Department of Health officials have told a Senate inquiry abolishing so-called 'junk' health insurance policies would lead to an across the board 15 per cent rise in premiums.
Appearing before the Senate inquiry into the value and affordability of private health insurance and out-of-pocket medical costs, senior departmental officials faced questioning on health funds offering policies with exclusions.
The number of people taking out policies with exclusions jumped significantly following changes to indexation of the private health insurance rebate that reduced its share of premiums. However, the rate of that growth has slowed in recent years.
The emergence of policies with exclusions has attracted criticism, including from the AMA, however insurers argue they meet the specific needs of some consumer groups, including low income earners in rural and regional communities who want their choice of doctor but only have access to a public hospital, and people living with chronic conditions who choose to see particular specialists who only work in the public hospital system.
Younger people, who might choose products with exclusions because they reflect their limited need, also tend to transition to more substantive policies as they move into different life stages.

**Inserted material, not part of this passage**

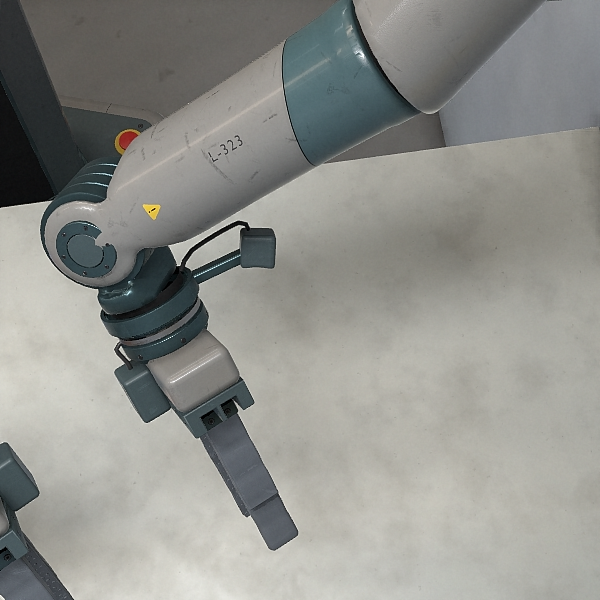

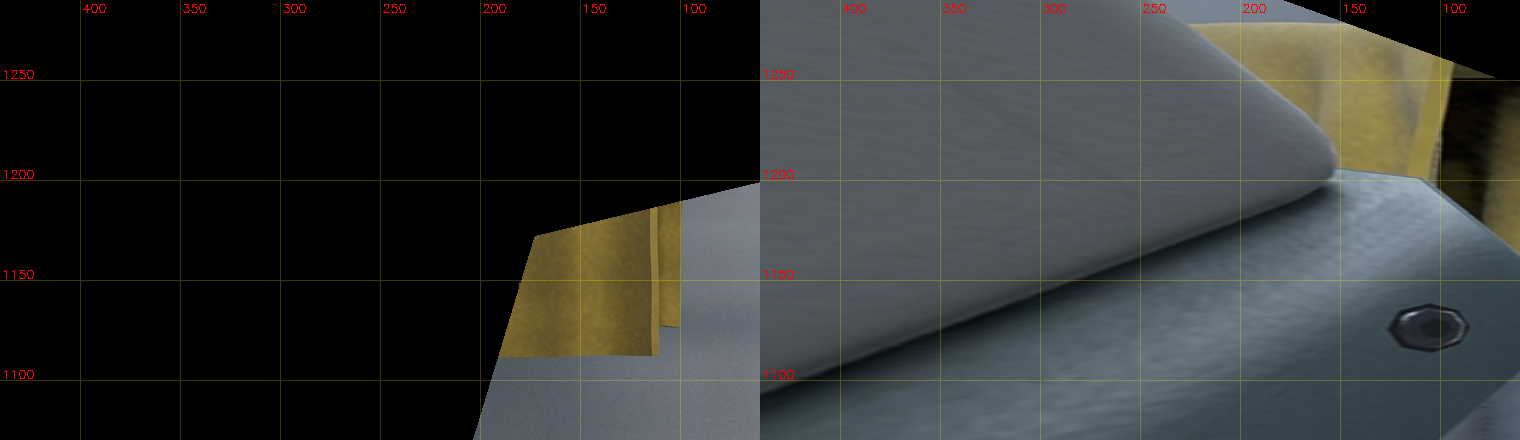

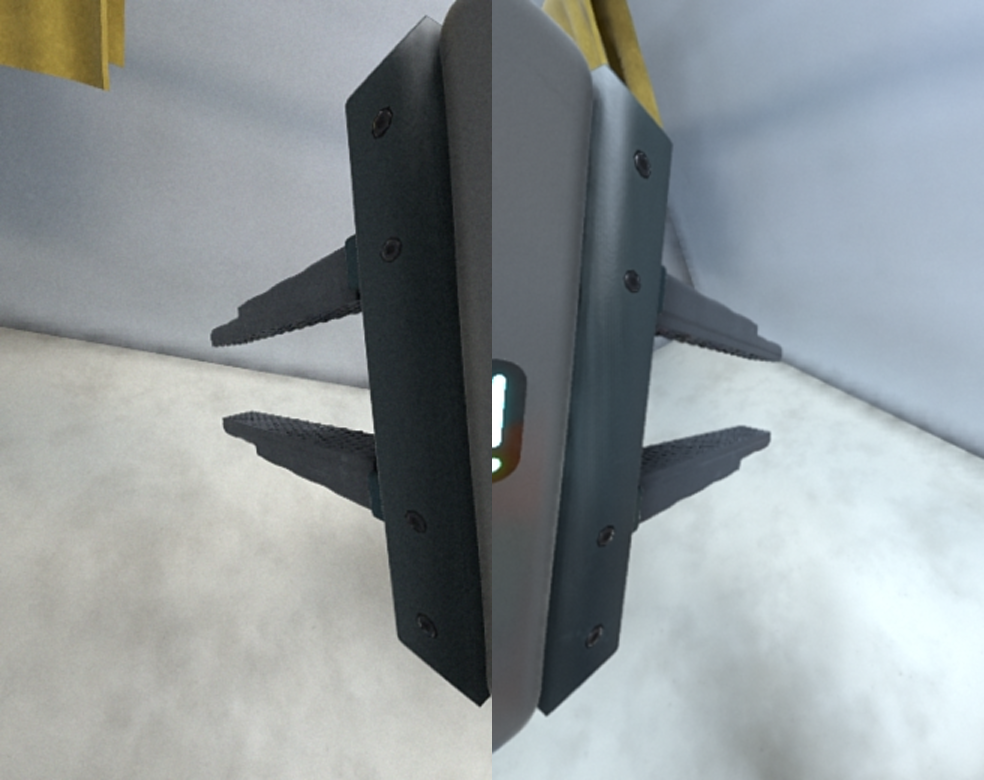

Under questioning from Australian Greens leader Senator Richard Di Natale, officials did not accept the term ‘junk’ policies, saying "all policies make a contribution to keeping premiums affordable."
One official compared them to people taking out a gym membership but never making use of it.
They told the inquiry the Private Health Ministerial Advisory Committee, established by former minister Sussan Ley in 2016, has "examined" the issue at great length and concluded eliminating policies with exclusions would lead to an immediate 15 per cent across-the-board increase in premiums.
On the impact of the reforms recently announced by health minister Greg Hunt, the officials said they can "definitely say" premiums will not go up by as much as they would have.